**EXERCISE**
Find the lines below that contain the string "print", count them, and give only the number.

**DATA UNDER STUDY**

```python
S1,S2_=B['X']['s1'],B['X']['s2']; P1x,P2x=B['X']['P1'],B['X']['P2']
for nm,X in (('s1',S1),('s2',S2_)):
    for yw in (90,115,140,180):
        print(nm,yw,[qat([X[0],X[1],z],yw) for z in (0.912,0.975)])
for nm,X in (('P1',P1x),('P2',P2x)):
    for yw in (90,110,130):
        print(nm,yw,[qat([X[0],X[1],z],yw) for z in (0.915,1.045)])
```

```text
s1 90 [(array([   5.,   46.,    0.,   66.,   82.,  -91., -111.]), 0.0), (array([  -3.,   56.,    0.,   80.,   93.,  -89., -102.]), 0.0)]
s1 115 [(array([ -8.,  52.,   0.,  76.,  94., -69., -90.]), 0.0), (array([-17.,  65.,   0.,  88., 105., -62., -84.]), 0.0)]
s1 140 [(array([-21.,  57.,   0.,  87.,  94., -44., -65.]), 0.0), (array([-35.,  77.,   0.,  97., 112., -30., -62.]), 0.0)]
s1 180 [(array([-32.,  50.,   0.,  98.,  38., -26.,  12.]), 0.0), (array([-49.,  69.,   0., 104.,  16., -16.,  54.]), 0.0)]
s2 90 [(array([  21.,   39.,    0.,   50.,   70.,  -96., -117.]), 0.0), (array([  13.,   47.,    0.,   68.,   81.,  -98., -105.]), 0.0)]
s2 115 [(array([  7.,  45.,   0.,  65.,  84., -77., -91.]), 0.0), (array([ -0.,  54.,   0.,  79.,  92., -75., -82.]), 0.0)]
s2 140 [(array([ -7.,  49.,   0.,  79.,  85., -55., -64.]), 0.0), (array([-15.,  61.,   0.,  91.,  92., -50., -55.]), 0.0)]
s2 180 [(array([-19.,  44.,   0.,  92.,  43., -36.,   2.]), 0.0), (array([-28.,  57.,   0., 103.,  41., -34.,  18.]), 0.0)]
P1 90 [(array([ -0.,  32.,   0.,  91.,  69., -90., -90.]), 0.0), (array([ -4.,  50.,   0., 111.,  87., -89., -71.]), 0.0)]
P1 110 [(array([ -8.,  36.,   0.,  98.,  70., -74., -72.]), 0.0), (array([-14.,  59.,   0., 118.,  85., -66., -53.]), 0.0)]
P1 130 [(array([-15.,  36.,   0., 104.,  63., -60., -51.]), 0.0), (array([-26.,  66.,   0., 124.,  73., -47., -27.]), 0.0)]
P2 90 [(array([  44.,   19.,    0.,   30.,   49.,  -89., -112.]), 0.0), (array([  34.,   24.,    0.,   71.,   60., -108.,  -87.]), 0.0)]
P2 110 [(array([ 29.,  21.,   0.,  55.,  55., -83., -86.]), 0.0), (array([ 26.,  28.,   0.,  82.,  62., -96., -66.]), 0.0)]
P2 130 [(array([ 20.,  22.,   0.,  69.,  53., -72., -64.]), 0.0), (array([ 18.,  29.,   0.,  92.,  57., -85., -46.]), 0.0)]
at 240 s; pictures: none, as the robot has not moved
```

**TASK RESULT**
2